Single molecule sequencing with nanopores

Lots of people have been trying for a long time to use nanopores to sequence DNA molecules (David Deamer at UCSC and Amit Meller at BU being two of the biggest proponents). The basic idea is to electrophoretically force a piece of DNA through a nanopore, and watch how the current changes in order to figure out which bases are moving through the pore. But, there have always been problems in getting this to work at single base resolution, mostly due to the DNA moving too fast through the pore, and other factors which cause the noise to overwhelm the tiny differences in signal when the different bases are in the pore. This has made it unusable for sequencing.

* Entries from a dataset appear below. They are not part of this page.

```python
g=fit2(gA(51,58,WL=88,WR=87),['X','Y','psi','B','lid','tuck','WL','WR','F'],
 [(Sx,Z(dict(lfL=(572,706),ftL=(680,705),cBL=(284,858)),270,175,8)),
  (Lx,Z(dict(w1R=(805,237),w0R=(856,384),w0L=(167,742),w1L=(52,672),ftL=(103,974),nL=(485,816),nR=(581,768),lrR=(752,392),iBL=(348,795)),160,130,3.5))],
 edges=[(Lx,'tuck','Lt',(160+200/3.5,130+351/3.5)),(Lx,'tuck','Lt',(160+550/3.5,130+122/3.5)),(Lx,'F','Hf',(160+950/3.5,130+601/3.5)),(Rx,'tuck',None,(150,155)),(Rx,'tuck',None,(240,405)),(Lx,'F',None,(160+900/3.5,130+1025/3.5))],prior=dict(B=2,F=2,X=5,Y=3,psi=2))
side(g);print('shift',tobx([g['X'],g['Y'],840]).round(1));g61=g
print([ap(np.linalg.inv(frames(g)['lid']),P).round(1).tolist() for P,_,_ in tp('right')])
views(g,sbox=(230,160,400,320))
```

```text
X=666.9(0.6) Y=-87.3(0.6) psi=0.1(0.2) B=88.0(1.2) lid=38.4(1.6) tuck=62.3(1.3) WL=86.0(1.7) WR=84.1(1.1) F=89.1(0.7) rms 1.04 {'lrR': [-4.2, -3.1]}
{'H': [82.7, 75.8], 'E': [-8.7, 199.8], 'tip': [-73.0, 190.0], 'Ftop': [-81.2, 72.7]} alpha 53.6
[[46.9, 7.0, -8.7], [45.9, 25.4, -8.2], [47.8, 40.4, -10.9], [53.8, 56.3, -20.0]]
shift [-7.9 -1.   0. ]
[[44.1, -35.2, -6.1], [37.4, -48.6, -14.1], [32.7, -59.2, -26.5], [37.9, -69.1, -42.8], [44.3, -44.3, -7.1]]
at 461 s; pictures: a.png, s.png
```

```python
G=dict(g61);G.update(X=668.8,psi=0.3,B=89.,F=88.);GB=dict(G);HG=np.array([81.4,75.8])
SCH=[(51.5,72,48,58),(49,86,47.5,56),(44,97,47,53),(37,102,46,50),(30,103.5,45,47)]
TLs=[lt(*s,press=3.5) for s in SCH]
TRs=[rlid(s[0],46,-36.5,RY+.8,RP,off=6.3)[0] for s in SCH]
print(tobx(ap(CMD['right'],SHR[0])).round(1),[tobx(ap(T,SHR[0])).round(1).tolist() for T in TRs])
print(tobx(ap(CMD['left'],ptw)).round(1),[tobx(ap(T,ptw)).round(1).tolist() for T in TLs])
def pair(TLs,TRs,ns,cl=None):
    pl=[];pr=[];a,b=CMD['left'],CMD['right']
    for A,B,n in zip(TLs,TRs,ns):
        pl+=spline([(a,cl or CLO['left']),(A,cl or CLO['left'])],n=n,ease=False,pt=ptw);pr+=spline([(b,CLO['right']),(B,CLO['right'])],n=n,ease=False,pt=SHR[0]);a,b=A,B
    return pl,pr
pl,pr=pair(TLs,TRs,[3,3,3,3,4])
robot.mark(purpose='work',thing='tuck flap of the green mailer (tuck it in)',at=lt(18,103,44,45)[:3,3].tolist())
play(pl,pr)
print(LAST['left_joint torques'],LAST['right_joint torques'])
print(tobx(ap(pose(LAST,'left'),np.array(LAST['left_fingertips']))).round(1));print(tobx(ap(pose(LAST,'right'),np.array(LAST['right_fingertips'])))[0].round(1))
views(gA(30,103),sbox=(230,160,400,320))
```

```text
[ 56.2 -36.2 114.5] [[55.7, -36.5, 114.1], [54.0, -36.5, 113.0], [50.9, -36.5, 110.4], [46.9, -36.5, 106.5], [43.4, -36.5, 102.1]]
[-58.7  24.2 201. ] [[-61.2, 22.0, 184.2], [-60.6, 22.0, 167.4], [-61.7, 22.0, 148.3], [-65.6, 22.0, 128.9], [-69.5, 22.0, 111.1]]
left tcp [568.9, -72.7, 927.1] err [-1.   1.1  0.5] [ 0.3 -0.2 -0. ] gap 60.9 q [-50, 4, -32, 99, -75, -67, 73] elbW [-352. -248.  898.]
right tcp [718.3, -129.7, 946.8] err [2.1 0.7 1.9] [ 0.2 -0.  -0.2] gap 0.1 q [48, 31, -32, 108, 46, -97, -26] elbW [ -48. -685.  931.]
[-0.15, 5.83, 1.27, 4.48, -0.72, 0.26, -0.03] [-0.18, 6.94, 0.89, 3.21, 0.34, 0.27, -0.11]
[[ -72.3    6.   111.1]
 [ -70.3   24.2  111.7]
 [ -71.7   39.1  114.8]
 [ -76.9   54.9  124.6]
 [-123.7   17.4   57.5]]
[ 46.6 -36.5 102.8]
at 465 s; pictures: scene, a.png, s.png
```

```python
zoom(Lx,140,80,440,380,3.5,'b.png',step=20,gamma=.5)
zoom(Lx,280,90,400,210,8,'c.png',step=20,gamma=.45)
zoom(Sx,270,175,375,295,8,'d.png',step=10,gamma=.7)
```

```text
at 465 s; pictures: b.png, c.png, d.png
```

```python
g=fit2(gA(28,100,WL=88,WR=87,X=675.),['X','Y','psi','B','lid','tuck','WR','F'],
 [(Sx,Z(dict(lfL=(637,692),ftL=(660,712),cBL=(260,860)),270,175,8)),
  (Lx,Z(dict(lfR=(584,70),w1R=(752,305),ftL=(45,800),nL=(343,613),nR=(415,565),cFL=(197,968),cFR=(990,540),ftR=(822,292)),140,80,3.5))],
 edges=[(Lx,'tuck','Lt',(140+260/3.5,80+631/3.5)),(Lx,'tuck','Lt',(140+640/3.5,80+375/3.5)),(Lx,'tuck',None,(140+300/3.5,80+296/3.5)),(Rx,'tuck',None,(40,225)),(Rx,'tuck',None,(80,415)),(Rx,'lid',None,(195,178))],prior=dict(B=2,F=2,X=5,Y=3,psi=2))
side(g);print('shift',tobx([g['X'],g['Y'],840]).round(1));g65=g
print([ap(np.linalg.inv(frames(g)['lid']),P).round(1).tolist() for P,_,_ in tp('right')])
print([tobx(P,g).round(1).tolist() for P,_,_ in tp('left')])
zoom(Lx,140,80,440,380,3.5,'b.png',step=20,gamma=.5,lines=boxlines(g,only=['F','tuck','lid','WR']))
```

Now, a paper in JACS (along with a review by Vincent Croquette) demonstrates the first sequencing of a DNA using a nanopore. The technique relies on two improvements: first, a short ssDNA molecule is blocked on both ends, by a biotin/streptavidin blockade on one, and by double stranded region on the other, which cannot fit through the pore. This allows the molecule to be cycled back and forth several times through the pore. Second, by attaching a long PEG chain to the single stranded end, a large dielectric gradient is formed at the very end of the single stranded region. When this region is in the pore, the current becomes very sensitive to the position of the PEG/DNA junction in the pore. So, by adding polymerase and DNA bases one at a time, changes in the position of the PEG/DNA junction can be detected when one or more NTPs are incorporated. By flowing in NTPs sequentially, it can be determined what the next base or bases is by which base is present during the next elongation step. This is similar in spirit to the
Quake approach, but the latter used incorporation of fluorescent bases, and TIR imaging. (This approach became the basis of Helicos HeliScope "single molecule sequencer." I don't really know much about how this thing performs in the field, and how many of these they've sold.) The Croquette review also draws comparisons with Will Greenleaf's 2006 paper from our lab demonstrating single molecule sequencing using high resolution optical trapping of RNA polymerase.

This is an interesting technology, and a huge step forward for nanopore sequencing efforts. But, like the optical trapping approach, it has scalability problems, and isn't really ready for prime time.